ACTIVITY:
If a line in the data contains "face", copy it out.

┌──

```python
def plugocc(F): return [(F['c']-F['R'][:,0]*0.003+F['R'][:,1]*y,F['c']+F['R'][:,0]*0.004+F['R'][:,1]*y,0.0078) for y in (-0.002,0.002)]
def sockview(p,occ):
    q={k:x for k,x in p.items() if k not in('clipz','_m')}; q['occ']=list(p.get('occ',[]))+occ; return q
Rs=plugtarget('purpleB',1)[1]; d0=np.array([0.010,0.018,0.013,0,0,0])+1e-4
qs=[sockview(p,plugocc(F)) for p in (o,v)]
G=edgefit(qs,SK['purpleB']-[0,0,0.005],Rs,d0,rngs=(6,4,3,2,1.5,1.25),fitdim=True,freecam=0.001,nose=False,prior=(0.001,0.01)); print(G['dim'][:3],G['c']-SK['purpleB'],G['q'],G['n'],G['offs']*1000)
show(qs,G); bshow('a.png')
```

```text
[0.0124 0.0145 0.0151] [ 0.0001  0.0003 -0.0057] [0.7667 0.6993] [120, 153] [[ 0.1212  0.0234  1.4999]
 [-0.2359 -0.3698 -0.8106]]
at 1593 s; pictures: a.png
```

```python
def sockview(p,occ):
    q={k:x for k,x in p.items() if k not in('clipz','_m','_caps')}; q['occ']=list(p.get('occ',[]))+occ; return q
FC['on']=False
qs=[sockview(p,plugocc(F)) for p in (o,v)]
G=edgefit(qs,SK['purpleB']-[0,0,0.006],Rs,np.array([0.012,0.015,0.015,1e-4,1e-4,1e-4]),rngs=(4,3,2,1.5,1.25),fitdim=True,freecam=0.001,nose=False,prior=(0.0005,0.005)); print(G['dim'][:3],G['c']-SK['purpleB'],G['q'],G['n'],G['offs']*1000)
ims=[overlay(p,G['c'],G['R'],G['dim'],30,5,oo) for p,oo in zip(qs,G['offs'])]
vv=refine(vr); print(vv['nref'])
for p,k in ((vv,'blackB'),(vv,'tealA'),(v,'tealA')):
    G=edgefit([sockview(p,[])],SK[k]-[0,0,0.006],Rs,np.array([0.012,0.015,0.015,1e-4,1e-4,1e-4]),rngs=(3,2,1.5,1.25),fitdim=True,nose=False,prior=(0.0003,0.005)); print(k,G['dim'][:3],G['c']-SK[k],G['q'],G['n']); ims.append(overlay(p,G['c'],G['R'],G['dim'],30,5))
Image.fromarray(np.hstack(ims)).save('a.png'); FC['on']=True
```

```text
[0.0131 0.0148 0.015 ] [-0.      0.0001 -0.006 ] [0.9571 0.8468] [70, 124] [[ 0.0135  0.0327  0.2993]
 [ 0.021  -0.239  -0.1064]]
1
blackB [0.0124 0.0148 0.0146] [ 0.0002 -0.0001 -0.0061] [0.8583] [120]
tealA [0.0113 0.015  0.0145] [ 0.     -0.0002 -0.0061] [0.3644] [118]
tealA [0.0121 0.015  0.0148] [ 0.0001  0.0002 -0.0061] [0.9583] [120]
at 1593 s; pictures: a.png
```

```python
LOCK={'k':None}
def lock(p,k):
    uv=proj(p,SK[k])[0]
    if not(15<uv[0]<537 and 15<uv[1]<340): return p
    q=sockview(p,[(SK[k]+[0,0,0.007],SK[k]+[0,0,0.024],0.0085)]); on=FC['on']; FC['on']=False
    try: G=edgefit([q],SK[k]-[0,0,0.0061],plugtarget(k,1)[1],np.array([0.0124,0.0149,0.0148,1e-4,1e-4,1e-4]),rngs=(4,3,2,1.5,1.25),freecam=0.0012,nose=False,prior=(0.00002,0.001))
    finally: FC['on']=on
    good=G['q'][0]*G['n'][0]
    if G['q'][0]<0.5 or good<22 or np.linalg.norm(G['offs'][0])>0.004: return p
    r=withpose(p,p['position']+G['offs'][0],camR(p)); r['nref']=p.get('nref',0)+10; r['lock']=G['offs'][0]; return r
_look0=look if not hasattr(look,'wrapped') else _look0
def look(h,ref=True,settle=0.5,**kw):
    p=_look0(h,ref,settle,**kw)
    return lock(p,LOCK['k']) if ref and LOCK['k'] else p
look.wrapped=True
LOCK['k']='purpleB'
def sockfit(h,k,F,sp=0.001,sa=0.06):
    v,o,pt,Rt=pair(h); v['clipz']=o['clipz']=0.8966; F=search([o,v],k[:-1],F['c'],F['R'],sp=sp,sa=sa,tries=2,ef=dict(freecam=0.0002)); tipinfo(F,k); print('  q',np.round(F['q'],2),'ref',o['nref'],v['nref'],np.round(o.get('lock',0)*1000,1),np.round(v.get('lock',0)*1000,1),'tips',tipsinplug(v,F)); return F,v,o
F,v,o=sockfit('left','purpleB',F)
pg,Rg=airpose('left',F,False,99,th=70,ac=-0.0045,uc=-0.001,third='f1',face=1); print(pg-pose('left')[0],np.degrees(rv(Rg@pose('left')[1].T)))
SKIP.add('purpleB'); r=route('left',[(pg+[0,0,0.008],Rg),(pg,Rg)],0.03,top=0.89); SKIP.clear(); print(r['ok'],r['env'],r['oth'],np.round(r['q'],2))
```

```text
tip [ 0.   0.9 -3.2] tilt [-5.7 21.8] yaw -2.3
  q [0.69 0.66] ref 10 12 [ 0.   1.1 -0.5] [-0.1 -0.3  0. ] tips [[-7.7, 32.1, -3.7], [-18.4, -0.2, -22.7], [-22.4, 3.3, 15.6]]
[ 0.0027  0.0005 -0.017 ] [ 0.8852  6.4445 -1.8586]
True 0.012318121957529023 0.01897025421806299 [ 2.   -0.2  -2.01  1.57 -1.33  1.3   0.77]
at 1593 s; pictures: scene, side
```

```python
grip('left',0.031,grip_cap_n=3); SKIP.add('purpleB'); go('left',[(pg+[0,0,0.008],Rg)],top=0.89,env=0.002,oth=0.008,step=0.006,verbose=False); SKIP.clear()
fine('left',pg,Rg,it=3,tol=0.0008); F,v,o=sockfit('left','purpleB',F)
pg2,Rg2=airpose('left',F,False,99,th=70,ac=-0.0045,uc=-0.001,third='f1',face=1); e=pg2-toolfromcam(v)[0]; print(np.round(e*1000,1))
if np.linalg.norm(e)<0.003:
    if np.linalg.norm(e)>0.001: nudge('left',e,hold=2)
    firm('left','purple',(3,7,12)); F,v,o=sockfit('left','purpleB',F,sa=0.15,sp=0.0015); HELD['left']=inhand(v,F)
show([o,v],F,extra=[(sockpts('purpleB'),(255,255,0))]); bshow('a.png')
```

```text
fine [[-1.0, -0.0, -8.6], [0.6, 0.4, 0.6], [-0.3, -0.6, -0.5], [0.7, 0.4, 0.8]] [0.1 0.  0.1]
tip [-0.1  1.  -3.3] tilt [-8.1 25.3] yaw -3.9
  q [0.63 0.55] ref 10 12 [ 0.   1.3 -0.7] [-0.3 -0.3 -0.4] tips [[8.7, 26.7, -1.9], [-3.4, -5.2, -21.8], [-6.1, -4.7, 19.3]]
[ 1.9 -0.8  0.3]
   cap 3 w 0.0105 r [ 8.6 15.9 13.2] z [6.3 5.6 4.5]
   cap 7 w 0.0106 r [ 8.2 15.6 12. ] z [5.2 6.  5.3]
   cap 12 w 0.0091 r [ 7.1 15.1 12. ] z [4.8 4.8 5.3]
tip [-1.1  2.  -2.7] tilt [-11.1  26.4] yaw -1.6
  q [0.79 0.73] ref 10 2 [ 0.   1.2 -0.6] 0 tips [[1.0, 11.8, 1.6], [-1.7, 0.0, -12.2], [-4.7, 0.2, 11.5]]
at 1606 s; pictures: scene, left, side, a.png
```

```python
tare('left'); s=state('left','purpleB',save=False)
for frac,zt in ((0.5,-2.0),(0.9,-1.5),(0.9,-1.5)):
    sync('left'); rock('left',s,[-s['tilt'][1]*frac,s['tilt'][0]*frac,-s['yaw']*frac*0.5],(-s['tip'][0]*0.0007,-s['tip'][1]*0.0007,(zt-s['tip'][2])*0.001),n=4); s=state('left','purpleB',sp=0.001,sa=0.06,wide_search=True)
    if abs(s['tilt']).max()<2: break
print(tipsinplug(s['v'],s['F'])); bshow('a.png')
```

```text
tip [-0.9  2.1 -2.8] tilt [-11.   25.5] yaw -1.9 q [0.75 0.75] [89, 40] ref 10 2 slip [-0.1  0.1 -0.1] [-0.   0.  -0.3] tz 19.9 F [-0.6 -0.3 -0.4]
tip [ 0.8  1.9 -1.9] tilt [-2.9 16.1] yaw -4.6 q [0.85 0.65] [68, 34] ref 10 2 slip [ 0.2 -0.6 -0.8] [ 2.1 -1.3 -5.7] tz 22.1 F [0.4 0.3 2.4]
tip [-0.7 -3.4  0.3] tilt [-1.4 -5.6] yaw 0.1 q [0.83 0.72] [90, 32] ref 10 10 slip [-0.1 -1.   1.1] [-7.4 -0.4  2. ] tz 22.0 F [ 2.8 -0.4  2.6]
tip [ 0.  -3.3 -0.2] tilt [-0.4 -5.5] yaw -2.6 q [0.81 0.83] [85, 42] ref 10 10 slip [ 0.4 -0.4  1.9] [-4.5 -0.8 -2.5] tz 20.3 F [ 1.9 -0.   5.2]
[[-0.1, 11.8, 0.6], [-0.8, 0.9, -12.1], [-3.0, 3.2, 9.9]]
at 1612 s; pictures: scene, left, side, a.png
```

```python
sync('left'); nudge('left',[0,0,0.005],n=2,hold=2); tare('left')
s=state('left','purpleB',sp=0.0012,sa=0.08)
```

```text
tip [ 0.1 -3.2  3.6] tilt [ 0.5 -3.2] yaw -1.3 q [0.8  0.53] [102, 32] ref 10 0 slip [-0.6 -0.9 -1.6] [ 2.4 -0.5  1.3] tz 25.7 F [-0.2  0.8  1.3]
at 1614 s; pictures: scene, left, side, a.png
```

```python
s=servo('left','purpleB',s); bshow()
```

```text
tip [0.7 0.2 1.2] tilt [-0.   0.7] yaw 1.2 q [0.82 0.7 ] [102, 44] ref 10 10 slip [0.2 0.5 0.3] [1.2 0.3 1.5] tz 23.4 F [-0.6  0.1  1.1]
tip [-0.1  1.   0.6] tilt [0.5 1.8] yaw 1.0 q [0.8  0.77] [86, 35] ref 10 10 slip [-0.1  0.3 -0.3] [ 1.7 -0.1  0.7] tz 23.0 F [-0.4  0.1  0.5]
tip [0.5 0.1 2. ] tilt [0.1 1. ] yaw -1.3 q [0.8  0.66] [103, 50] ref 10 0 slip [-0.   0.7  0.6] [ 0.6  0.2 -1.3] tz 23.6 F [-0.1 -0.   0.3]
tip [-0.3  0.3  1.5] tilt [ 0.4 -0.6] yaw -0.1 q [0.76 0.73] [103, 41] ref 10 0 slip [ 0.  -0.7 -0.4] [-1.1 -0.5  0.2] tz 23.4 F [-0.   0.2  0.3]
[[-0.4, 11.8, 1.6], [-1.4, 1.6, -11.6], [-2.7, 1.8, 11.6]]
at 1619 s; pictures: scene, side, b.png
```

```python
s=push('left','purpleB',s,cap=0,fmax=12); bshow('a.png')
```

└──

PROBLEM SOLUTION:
pg,Rg=airpose('left',F,False,99,th=70,ac=-0.0045,uc=-0.001,third='f1',face=1); print(pg-pose('left')[0],np.degrees(rv(Rg@pose('left')[1].T)))
pg2,Rg2=airpose('left',F,False,99,th=70,ac=-0.0045,uc=-0.001,third='f1',face=1); e=pg2-toolfromcam(v)[0]; print(np.round(e*1000,1))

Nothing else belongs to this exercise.